This is a matter of semantics: you say “revert” whilst I say “honour sacred ground.”

That’s your interpretation. Evidently, the LDS have a different view.

Done.

P.S. I left off the following from the staff report:

This is my, Monty’s, answer and I am not an official spokesman for the LDS Church. If you’re interested in the official view on many questions, you can find the official website at http://www.lds.org.

I think the issue that troubles me is the implication that there are those who are worthy of entering the “holy places” and those who are not. Jesus’ teaching and practice definately seemed to contradict this (one of the reasons he was despised by the religious authorities of his time) - his revolutionary message was that EVERYONE could now have access to the Father through the Son. Consider the story of the prayer of the pious man and that of the tax collector - it was the tax collector, who was barred from approaching the alter, who went away righteous before God.

I appologise if I sound like I am critisising your beliefs, it really is just that I am thinking a good deal about my feelings toward LDS believers at the moment. I have heard it said on these boards that LDS consider themselves Christian. Therefore I really want to explore this difference between my beliefs and yours, as this concept of “access for all” and the community of saints/priests (i.e. needing no intermediary between us and God) is central to my faith, and if it is missing from yours, then I have issues with that…

Leaving aside the Temple issue, what are LDS beliefs concerning the priesthood of all believers??

Gp

I shared an office with a Mormon for several years in grad school, attended Mormon social activities, was best manb at a (non-Temple) Mormon wedding. THEN I moved out to Salt Lake City for a few years. I find the Mormons fascinating.

Since I was in Salt Lake, I thought I’d try to get the full experience. I attended Mormon Sunday services at the local Ward. As noted above, you can certainly get in, and the parisioners are perfectly willing to explain it all to you – after asll, you’re a potential convert. The service is interesting. As a former altar boy, I was intrigued by the communion service of white bread and water (very obviously not wine). There was also a separate and required education session – a sort of “Sunday School” for adults.
I was interested in the “forbidden” temple ceremony, of course, both as a student of religion and because it is forbidden. Besides, as a profound admirer of Sir Richard Francis Burton the prospect of attending a forbidden religious service “in disguise”, as he had made the hajj to Mecca and Medina, was very tempting. Burton had visited Salt Lake City in the 1850s, but I don’t think the Temple was ready for anyone to visit, and he was very conspicuously in town, so I doubt if he tried to crash the Temple. In any event, if I were to try and visit the Temple it would not be a violent visit, like the ones chronicled above, but a respectful and scholarly quest.
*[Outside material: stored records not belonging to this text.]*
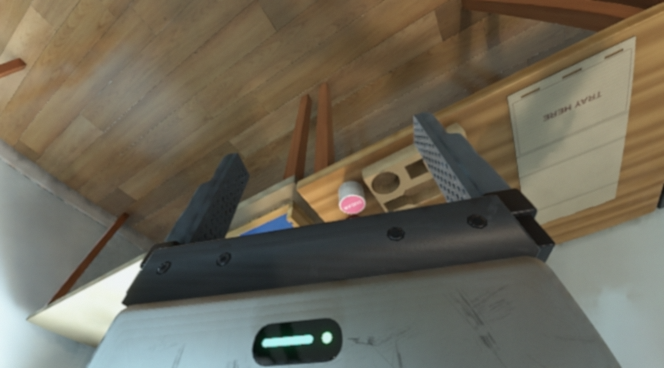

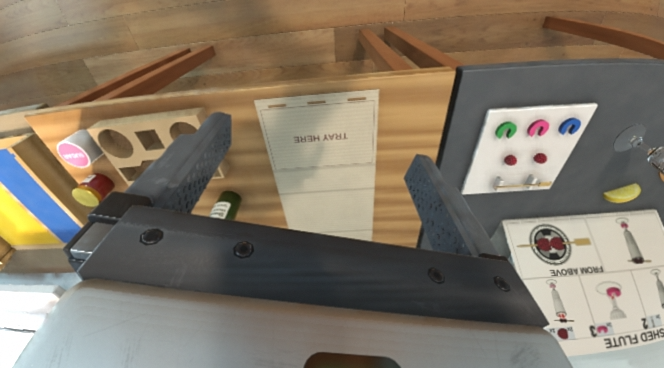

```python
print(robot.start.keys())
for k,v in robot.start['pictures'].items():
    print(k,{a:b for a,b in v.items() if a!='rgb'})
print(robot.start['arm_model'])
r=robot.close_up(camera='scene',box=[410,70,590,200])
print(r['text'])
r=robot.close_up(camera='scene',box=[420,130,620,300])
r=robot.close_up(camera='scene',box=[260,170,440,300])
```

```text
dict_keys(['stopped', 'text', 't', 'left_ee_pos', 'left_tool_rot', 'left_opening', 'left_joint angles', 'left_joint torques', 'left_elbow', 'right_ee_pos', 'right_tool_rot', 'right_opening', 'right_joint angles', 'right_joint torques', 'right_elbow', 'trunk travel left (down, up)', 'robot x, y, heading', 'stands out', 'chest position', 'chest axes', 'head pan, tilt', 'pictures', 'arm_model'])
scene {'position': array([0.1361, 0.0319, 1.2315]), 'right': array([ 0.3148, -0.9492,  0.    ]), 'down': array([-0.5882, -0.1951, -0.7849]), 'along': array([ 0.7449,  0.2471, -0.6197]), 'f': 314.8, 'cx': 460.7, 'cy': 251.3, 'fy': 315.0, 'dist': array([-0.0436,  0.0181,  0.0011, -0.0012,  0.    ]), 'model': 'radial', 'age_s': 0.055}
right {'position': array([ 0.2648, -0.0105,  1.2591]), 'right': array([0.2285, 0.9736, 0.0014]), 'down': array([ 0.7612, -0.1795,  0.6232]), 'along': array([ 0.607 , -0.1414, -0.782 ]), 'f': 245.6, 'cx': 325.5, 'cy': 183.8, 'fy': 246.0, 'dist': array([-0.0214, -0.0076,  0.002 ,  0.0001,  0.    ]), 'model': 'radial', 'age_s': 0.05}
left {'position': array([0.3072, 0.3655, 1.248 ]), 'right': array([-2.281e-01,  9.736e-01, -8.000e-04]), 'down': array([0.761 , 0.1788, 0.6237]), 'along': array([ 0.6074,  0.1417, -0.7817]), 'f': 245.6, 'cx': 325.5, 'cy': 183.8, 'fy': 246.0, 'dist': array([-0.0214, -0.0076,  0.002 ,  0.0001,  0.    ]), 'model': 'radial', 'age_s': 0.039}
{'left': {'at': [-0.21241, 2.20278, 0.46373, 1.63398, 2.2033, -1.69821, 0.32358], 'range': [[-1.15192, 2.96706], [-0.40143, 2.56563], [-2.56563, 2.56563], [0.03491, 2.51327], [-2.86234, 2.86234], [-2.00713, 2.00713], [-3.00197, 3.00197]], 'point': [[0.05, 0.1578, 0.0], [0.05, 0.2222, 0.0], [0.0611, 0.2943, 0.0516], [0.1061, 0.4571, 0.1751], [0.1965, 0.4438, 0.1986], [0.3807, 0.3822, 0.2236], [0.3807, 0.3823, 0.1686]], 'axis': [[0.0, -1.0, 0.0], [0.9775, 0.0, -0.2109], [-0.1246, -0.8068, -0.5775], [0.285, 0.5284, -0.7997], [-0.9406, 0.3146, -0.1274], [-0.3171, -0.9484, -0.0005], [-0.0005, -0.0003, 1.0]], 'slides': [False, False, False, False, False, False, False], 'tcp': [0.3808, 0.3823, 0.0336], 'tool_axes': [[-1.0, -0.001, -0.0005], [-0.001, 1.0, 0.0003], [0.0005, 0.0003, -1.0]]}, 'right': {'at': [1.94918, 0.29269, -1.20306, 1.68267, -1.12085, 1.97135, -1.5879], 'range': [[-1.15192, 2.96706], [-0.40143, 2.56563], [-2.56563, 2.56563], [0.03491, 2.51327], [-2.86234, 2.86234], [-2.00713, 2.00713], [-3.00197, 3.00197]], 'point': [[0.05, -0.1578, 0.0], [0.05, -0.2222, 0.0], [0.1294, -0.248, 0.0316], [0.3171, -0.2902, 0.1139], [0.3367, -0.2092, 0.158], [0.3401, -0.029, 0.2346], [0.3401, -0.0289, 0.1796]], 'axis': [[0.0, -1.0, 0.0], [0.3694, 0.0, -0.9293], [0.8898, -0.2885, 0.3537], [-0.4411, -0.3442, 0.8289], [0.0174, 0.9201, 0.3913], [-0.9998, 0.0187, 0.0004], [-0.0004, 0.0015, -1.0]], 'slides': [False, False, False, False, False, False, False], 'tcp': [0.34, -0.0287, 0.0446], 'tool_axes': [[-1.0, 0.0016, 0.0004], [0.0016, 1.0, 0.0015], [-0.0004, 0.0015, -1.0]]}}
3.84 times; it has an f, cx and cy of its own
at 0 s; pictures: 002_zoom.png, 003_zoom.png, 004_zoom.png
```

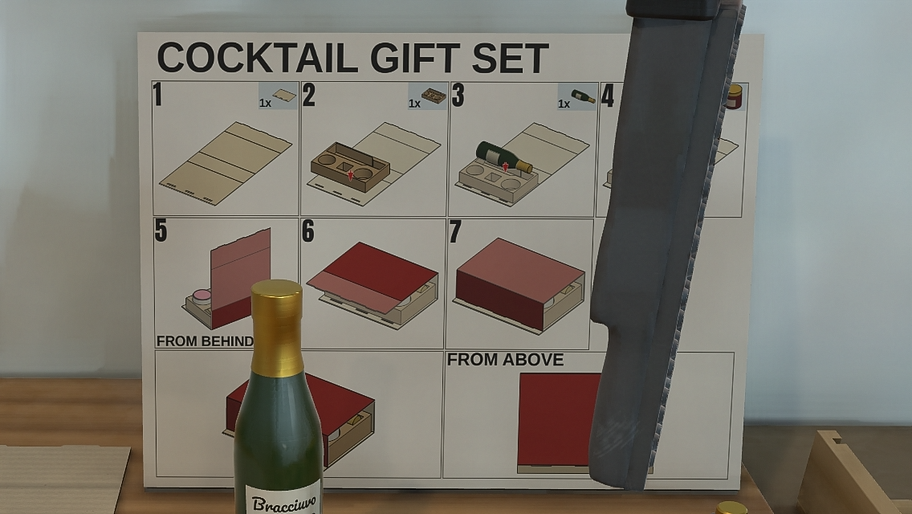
I never did try. Besides the danger, it seemed crass. If you’re interested, there are picture books, and you can visit a Temple after it’s been built or repaired, but before its consecration (like the one here in Belmont, Massachusetts). If you’re curious about the Mormon ceremonies, these are not really secret anymore. There have been the apostates and the dissatisfied since the beginning, and they have been publishing these ceremonies for over a hundred years. Finding out about them is even easier now – you used to have to hunt down these books, or send away to such groups. Now you can find this stuff on the Internet.

So let’s say you’ve acquainted yourself with the Temple geography and have boned up on Temple ceremony, gotten yourself a Garment and forged or borrowed or stolen a Temple Recommend. I don’t know what I suggest below for a fact, but I suspect this. The Mormons are the most technological faith I know of. Catholics eventually got around to installing “hearing aids” in confessionals, but these are not commen still, and they haven’t carried things much farther. The Mormons, in contrast, have had monitors at their baptismal fonts for years (they look like the “Molten Sea” outside the ancient Jerusalem Temple, balanced atop the backs of twelve oxen, so you can have that whiole Biblical value of pi = 3 argument about them.), displaying the names of the person baptized and the vicarious spirit as well. I’d not be at all surprised to find that the Temple recommends had been computerized as well. This in itself does not guarantee that they will catch you, but it increases the odds, as there are all sorts of ways to check at this point.

But let’s say that you actually do get in, unsuspected. Most Temples now have videotaped services, I understand. It’s a natural response to high volume and limited church officials, but it’s still a bummer (like tyhose traffic court sessions with a taped judge). I believe that the Salt Lake City temple, the one in Temple Square, still has live services. So let’s say you get in there. Congratulations! You now get to attend a long and possibly boring religious service. For some people, that might be punishment enough.

Objectivity demands that I point out that the Primitive Church also excluded all but full members from its most important service.

pixie: you pretty much have to be sinless to be able to get in the Temple, or believe you are.
It engenders a feeling of not-good-enough for most human beings, who aren’t.
It does mitigate grace completely and relies on works to get you points with God.
In 1 Peter, it states that ALL believers have the preisthood.
Which is one of the MANY differences between christianity and mormonism.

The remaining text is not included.